High SVR12 rates were seen among patients with baseline HCV RNA < 4 million IU/mL (96 percent; n=46/48), IL28B CC genotype (93 per cent; n=38/41), patients with genotype 1b CHC (92 per cent; n=36/39) and patients without baseline NS5A and Q80K polymorphisms (89 per cent; n=78/88).
The most frequently reported adverse events in the 12- and eight-week treatment arms were headache (14 and 17 per cent, respectively), fatigue (12 and 15 per cent, respectively) and nausea (15 and 9 per cent, respectively).
OPTIMIST-2 is a phase 3, open-label, single-arm trial to investigate the efficacy and safety of SMV/SOF in treatment-naive and treatment-experienced genotype 1 CHC patients with cirrhosis. The primary endpoint is SVR12 with SMV/SOF versus a historical control.
Twelve weeks of treatment with SMV/SOF resulted in SVR12 rates of 84 per cent (n=86/103), which was superior to the SVR12 rate of 70 per cent in the historical control.
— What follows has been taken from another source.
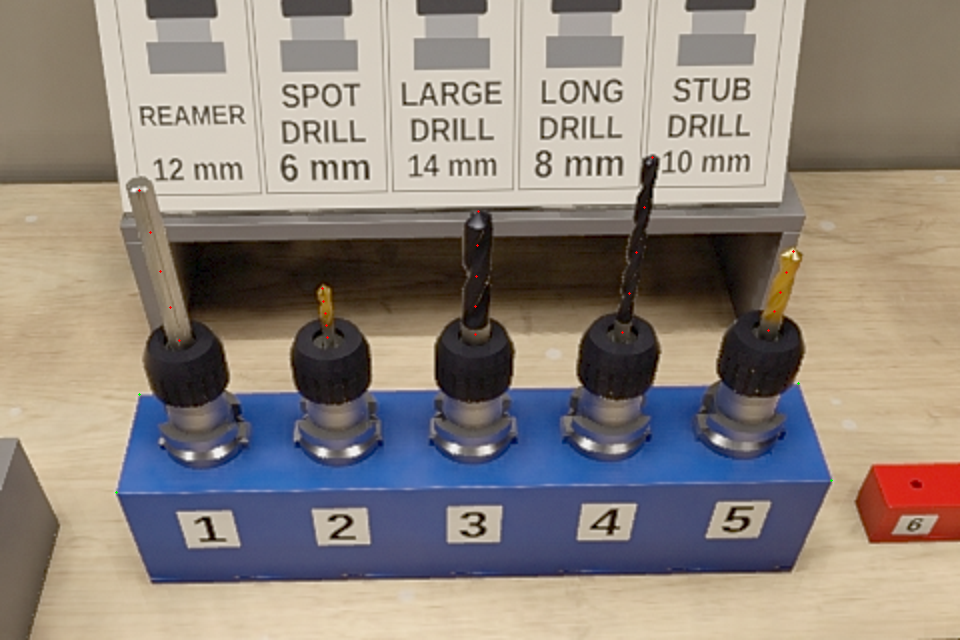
Higher SVR12 rates were seen in patients with baseline NS5A polymorphisms with or without NS3 Q80K polymorphisms (100 per cent; n=13/13), patients with albumin =4 g/dL (94 per cent; n=47/50) and treatment-naïve patients (88 per cent; n=44/50).
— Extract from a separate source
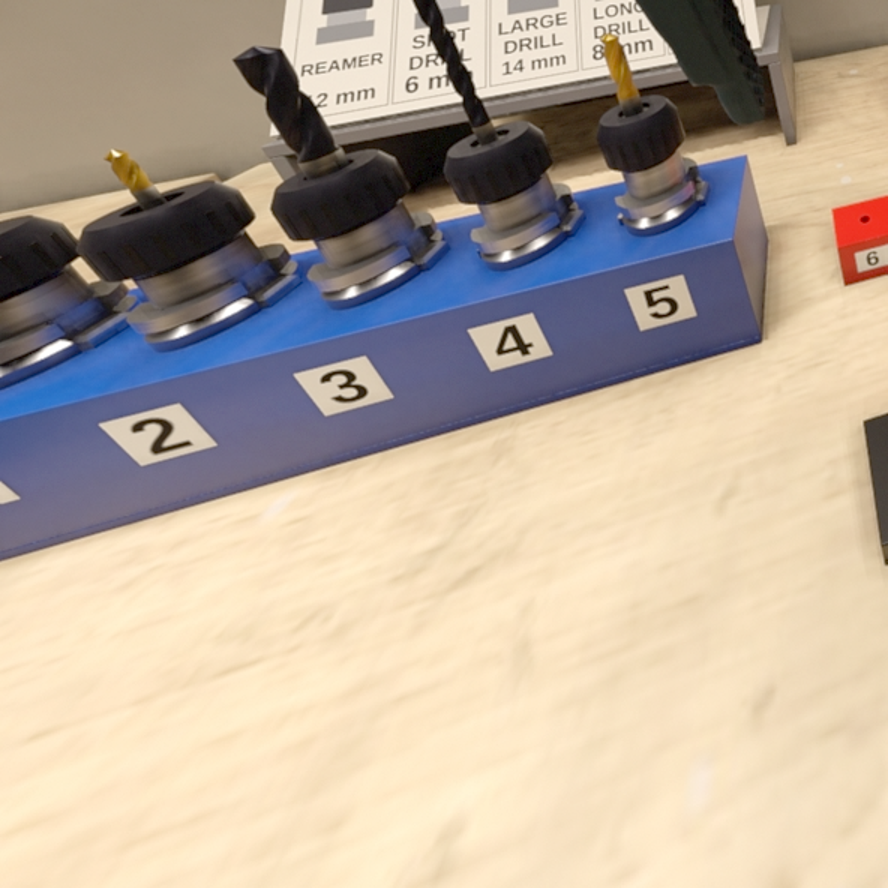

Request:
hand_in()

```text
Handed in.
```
The most common adverse events were fatigue (20 per cent), headache (20 per cent) and nausea (11 per cent).
Hepatitis C is a blood-borne infectious disease of the liver that affects approximately 2.7 million people in the United States and is a leading cause of chronic liver disease. Approximately 150 million people are infected with hepatitis C worldwide and 350,000 people per year die from the disease globally. When left untreated, hepatitis C can cause significant damage to the liver, including cirrhosis. Additionally, hepatitis C may increase the risk of developing complications from cirrhosis, which may include liver failure.
Olysio is an NS3/4A protease inhibitor which has been developed by Janssen Sciences Ireland UC in collaboration with Medivir AB.
In November 2013, Olysio was initially approved by the US FDA, and in May 2014, it was granted marketing authorisation by the European Commission. Subsequent marketing authorisations have followed in several other countries around the world. Indications vary by market.
Janssen is responsible for the global clinical development of Olysio and has exclusive, worldwide marketing rights, except in the Nordic countries. Medivir AB retains marketing rights for Olysio in these countries under the marketing authorisation held by Janssen-Cilag International NV.